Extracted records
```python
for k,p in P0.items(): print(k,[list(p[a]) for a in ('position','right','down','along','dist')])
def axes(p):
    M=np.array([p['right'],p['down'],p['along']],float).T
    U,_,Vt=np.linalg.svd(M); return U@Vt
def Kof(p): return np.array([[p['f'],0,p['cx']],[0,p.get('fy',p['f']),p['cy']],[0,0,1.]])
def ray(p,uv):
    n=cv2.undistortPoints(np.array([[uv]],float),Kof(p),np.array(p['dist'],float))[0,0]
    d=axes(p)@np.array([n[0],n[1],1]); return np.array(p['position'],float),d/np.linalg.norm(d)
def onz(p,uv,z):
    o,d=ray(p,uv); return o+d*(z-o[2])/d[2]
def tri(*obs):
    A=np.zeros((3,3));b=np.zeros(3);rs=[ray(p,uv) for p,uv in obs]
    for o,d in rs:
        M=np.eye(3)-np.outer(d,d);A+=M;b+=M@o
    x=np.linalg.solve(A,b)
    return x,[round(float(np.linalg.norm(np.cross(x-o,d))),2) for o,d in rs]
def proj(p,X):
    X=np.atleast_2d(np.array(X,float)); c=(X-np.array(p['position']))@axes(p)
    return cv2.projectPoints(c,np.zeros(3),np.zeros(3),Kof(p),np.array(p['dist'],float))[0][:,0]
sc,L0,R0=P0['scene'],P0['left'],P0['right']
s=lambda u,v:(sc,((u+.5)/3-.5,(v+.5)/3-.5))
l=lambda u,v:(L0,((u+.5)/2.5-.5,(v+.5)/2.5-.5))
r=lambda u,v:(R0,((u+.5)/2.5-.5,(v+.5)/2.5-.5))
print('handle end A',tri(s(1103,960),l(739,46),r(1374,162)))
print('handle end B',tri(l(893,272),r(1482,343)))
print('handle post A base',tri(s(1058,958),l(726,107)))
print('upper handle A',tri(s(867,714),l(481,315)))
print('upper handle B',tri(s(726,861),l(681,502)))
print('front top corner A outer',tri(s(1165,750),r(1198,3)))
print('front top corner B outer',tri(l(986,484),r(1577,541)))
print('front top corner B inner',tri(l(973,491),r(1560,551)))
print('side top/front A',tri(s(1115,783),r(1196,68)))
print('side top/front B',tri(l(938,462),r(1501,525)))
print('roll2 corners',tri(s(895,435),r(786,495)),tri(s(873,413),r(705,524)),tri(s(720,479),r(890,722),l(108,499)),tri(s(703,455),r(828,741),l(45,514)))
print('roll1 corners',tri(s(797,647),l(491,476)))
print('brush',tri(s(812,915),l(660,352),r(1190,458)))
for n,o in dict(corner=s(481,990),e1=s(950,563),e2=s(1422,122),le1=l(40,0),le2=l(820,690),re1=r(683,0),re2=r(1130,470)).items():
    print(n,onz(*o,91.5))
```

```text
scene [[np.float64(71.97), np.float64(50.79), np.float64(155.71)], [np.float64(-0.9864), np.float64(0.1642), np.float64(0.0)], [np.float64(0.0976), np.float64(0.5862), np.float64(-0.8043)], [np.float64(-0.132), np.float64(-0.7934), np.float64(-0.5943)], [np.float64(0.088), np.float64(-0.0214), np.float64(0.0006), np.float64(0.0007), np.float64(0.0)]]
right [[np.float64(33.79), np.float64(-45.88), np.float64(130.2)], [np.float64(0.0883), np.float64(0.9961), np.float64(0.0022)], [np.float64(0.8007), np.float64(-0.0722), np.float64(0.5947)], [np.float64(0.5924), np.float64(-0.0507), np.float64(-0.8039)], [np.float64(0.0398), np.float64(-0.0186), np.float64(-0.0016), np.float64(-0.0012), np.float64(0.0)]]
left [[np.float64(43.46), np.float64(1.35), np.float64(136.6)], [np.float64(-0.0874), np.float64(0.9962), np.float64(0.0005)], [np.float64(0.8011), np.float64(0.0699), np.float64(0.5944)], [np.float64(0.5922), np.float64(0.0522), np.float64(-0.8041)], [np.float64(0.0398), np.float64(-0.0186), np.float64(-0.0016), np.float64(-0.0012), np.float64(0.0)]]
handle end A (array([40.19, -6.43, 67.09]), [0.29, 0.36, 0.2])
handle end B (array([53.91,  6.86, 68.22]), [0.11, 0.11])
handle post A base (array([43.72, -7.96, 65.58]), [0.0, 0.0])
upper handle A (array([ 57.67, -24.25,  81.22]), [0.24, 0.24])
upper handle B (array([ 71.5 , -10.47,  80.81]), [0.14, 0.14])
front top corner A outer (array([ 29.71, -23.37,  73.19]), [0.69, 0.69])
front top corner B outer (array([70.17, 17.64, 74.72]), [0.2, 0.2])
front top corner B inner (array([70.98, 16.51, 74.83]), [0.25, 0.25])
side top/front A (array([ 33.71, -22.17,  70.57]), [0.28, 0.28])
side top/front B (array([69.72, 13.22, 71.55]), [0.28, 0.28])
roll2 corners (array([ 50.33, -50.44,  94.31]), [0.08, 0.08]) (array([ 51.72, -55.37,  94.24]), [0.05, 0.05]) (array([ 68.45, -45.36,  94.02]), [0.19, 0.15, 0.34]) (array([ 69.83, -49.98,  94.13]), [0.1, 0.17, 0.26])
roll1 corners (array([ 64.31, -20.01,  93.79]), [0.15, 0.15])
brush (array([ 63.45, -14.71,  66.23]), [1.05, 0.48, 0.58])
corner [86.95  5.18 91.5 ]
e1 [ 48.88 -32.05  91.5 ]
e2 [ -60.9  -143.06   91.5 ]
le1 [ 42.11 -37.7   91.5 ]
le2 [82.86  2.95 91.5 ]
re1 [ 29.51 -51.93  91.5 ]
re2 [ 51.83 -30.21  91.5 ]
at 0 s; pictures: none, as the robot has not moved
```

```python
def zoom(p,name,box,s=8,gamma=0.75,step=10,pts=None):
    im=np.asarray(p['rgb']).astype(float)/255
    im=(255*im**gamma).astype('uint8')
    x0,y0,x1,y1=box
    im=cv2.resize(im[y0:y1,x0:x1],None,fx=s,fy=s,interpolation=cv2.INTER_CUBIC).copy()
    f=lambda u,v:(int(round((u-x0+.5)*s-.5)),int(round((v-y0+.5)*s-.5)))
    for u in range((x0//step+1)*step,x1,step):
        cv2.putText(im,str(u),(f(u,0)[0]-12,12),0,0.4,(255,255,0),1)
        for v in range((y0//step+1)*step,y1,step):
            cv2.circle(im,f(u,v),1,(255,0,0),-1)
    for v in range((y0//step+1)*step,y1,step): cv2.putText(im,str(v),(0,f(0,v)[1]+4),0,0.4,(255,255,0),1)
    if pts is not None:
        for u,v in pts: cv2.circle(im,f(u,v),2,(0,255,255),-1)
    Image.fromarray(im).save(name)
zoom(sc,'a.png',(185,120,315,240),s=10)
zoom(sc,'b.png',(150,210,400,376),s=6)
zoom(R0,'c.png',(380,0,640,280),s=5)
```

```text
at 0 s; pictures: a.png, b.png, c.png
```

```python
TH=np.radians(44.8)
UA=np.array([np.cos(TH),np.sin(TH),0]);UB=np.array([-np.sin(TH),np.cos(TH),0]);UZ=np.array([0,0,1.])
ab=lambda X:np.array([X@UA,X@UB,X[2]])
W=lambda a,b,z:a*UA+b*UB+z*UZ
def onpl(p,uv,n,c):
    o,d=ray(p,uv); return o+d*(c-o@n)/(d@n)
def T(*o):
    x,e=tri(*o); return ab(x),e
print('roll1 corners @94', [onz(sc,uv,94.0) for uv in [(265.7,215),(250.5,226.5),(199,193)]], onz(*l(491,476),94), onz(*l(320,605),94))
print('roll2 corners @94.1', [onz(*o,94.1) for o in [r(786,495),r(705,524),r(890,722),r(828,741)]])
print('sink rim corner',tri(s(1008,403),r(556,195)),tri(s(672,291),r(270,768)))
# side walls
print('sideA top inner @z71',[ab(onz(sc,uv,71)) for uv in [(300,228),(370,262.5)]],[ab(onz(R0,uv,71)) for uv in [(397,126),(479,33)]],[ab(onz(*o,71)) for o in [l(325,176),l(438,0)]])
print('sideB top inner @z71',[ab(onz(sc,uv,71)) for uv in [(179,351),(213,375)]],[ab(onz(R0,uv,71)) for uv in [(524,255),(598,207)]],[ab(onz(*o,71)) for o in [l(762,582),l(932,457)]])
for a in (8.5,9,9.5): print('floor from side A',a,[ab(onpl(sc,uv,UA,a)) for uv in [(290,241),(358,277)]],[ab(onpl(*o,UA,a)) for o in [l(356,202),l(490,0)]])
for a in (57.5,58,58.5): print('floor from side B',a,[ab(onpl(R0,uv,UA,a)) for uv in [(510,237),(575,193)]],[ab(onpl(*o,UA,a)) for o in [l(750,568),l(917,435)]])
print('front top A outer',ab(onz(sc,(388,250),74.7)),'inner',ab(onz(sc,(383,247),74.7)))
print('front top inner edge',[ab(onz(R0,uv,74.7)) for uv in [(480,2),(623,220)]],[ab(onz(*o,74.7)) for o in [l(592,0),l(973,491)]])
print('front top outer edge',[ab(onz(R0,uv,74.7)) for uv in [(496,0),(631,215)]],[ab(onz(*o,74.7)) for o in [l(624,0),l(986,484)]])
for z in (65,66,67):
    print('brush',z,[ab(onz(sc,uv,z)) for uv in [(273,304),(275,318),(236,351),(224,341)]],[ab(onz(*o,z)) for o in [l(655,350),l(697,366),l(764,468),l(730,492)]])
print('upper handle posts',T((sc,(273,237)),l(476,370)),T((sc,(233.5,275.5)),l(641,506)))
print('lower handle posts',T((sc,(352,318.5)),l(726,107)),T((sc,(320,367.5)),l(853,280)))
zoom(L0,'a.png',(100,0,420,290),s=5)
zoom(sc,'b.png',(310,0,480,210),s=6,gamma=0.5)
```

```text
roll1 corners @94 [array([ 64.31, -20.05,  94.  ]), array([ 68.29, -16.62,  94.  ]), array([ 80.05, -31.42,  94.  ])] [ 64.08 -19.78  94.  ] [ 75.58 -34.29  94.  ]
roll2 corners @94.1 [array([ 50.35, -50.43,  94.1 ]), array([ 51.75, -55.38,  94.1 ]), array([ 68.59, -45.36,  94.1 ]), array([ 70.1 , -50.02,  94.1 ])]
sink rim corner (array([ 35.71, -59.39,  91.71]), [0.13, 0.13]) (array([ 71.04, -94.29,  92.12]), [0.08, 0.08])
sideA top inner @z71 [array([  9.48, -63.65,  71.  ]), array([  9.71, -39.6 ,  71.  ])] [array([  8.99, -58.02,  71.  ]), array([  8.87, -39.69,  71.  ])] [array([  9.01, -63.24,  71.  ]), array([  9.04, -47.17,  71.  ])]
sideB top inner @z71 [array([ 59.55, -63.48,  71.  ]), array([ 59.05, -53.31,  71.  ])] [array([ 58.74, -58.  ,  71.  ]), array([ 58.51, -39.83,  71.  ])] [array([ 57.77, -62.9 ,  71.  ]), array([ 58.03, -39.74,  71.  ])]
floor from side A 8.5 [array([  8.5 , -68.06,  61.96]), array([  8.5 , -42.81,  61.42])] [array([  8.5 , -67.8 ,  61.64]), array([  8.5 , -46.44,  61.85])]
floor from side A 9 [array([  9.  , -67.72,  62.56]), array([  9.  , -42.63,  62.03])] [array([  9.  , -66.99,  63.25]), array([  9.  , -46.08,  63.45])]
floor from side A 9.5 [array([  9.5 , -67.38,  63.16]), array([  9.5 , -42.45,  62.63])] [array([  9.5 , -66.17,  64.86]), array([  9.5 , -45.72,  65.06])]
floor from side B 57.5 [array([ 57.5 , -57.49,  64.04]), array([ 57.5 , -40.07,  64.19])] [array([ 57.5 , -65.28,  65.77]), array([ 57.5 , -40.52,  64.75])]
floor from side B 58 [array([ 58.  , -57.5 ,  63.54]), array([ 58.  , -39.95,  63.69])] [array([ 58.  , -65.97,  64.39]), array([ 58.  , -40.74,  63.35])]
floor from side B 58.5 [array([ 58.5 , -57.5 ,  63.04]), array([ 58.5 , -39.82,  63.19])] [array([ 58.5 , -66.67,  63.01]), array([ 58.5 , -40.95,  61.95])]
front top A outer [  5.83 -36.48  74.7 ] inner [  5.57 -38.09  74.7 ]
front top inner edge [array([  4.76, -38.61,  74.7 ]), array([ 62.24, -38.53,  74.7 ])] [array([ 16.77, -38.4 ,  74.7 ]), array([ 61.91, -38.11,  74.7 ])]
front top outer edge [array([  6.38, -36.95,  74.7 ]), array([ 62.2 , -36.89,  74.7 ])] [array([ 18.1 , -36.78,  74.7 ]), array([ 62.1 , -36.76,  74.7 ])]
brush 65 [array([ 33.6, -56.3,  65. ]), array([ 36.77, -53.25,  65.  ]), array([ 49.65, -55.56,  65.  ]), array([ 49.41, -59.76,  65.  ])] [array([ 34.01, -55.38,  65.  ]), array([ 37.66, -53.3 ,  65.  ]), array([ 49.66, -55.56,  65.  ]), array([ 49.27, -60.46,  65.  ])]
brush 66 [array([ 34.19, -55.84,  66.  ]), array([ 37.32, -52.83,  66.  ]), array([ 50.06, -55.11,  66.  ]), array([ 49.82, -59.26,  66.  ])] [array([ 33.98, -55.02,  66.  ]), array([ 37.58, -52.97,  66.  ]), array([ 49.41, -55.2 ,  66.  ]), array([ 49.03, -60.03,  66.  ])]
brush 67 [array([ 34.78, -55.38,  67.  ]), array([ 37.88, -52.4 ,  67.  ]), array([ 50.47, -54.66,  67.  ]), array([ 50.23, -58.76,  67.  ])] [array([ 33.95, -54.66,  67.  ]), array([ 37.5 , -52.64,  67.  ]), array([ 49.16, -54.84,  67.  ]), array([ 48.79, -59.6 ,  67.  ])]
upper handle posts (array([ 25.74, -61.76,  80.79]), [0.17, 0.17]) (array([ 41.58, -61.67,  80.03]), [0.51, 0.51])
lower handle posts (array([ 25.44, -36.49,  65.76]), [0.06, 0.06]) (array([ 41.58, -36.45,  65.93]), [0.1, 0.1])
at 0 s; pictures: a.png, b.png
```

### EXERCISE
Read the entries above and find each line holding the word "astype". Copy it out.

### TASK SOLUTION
    im=np.asarray(p['rgb']).astype(float)/255
    im=(255*im**gamma).astype('uint8')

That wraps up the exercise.